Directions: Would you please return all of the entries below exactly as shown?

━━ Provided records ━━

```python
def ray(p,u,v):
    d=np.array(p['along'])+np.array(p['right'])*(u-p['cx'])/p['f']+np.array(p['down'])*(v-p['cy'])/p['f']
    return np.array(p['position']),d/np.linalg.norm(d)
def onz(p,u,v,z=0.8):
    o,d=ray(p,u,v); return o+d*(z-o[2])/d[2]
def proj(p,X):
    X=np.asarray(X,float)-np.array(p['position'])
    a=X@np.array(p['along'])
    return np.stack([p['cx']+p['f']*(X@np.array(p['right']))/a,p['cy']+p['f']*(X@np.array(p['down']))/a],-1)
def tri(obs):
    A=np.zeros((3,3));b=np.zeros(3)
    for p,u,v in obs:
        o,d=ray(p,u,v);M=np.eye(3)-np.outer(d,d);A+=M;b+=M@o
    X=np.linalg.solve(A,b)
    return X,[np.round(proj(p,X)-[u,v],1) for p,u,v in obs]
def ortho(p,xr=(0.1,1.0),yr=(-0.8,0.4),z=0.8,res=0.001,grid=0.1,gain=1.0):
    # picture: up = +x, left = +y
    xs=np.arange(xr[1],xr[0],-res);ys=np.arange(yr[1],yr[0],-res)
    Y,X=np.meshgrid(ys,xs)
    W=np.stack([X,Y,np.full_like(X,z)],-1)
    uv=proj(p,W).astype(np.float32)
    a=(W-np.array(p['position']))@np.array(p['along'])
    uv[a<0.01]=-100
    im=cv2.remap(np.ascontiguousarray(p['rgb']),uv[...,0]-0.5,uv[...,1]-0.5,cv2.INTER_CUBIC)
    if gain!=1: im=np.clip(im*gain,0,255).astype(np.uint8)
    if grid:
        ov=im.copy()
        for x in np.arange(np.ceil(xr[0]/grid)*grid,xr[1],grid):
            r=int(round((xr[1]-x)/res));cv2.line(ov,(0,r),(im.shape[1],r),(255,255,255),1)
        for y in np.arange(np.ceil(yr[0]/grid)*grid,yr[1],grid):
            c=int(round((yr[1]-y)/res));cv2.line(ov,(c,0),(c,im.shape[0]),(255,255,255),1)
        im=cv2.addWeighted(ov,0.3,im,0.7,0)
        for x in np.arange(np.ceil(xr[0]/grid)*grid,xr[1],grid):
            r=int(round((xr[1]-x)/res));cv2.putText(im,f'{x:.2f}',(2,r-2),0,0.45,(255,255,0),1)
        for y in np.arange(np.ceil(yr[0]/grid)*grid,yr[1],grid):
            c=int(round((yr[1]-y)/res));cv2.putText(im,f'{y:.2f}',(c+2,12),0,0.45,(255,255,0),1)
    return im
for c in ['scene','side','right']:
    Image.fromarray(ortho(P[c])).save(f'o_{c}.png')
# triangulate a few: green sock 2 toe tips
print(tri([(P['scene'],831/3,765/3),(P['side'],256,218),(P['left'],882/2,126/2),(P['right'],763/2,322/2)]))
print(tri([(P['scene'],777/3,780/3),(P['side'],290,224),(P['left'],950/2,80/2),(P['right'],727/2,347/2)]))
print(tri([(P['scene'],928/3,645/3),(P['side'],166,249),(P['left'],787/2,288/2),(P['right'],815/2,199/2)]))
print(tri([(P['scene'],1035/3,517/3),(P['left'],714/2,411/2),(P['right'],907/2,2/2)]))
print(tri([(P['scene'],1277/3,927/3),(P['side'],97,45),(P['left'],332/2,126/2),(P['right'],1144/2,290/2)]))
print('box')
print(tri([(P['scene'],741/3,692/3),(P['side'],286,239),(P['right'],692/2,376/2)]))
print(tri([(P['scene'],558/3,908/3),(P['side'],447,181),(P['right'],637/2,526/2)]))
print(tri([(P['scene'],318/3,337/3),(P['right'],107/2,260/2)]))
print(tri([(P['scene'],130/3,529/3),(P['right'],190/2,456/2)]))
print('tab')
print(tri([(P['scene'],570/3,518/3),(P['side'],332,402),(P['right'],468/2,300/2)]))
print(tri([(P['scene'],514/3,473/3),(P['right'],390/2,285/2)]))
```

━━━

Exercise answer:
```python
def ray(p,u,v):
    d=np.array(p['along'])+np.array(p['right'])*(u-p['cx'])/p['f']+np.array(p['down'])*(v-p['cy'])/p['f']
    return np.array(p['position']),d/np.linalg.norm(d)
def onz(p,u,v,z=0.8):
    o,d=ray(p,u,v); return o+d*(z-o[2])/d[2]
def proj(p,X):
    X=np.asarray(X,float)-np.array(p['position'])
    a=X@np.array(p['along'])
    return np.stack([p['cx']+p['f']*(X@np.array(p['right']))/a,p['cy']+p['f']*(X@np.array(p['down']))/a],-1)
def tri(obs):
    A=np.zeros((3,3));b=np.zeros(3)
    for p,u,v in obs:
        o,d=ray(p,u,v);M=np.eye(3)-np.outer(d,d);A+=M;b+=M@o
    X=np.linalg.solve(A,b)
    return X,[np.round(proj(p,X)-[u,v],1) for p,u,v in obs]
def ortho(p,xr=(0.1,1.0),yr=(-0.8,0.4),z=0.8,res=0.001,grid=0.1,gain=1.0):
    # picture: up = +x, left = +y
    xs=np.arange(xr[1],xr[0],-res);ys=np.arange(yr[1],yr[0],-res)
    Y,X=np.meshgrid(ys,xs)
    W=np.stack([X,Y,np.full_like(X,z)],-1)
    uv=proj(p,W).astype(np.float32)
    a=(W-np.array(p['position']))@np.array(p['along'])
    uv[a<0.01]=-100
    im=cv2.remap(np.ascontiguousarray(p['rgb']),uv[...,0]-0.5,uv[...,1]-0.5,cv2.INTER_CUBIC)
    if gain!=1: im=np.clip(im*gain,0,255).astype(np.uint8)
    if grid:
        ov=im.copy()
        for x in np.arange(np.ceil(xr[0]/grid)*grid,xr[1],grid):
            r=int(round((xr[1]-x)/res));cv2.line(ov,(0,r),(im.shape[1],r),(255,255,255),1)
        for y in np.arange(np.ceil(yr[0]/grid)*grid,yr[1],grid):
            c=int(round((yr[1]-y)/res));cv2.line(ov,(c,0),(c,im.shape[0]),(255,255,255),1)
        im=cv2.addWeighted(ov,0.3,im,0.7,0)
        for x in np.arange(np.ceil(xr[0]/grid)*grid,xr[1],grid):
            r=int(round((xr[1]-x)/res));cv2.putText(im,f'{x:.2f}',(2,r-2),0,0.45,(255,255,0),1)
        for y in np.arange(np.ceil(yr[0]/grid)*grid,yr[1],grid):
            c=int(round((yr[1]-y)/res));cv2.putText(im,f'{y:.2f}',(c+2,12),0,0.45,(255,255,0),1)
    return im
for c in ['scene','side','right']:
    Image.fromarray(ortho(P[c])).save(f'o_{c}.png')
# triangulate a few: green sock 2 toe tips
print(tri([(P['scene'],831/3,765/3),(P['side'],256,218),(P['left'],882/2,126/2),(P['right'],763/2,322/2)]))
print(tri([(P['scene'],777/3,780/3),(P['side'],290,224),(P['left'],950/2,80/2),(P['right'],727/2,347/2)]))
print(tri([(P['scene'],928/3,645/3),(P['side'],166,249),(P['left'],787/2,288/2),(P['right'],815/2,199/2)]))
print(tri([(P['scene'],1035/3,517/3),(P['left'],714/2,411/2),(P['right'],907/2,2/2)]))
print(tri([(P['scene'],1277/3,927/3),(P['side'],97,45),(P['left'],332/2,126/2),(P['right'],1144/2,290/2)]))
print('box')
print(tri([(P['scene'],741/3,692/3),(P['side'],286,239),(P['right'],692/2,376/2)]))
print(tri([(P['scene'],558/3,908/3),(P['side'],447,181),(P['right'],637/2,526/2)]))
print(tri([(P['scene'],318/3,337/3),(P['right'],107/2,260/2)]))
print(tri([(P['scene'],130/3,529/3),(P['right'],190/2,456/2)]))
print('tab')
print(tri([(P['scene'],570/3,518/3),(P['side'],332,402),(P['right'],468/2,300/2)]))
print(tri([(P['scene'],514/3,473/3),(P['right'],390/2,285/2)]))
```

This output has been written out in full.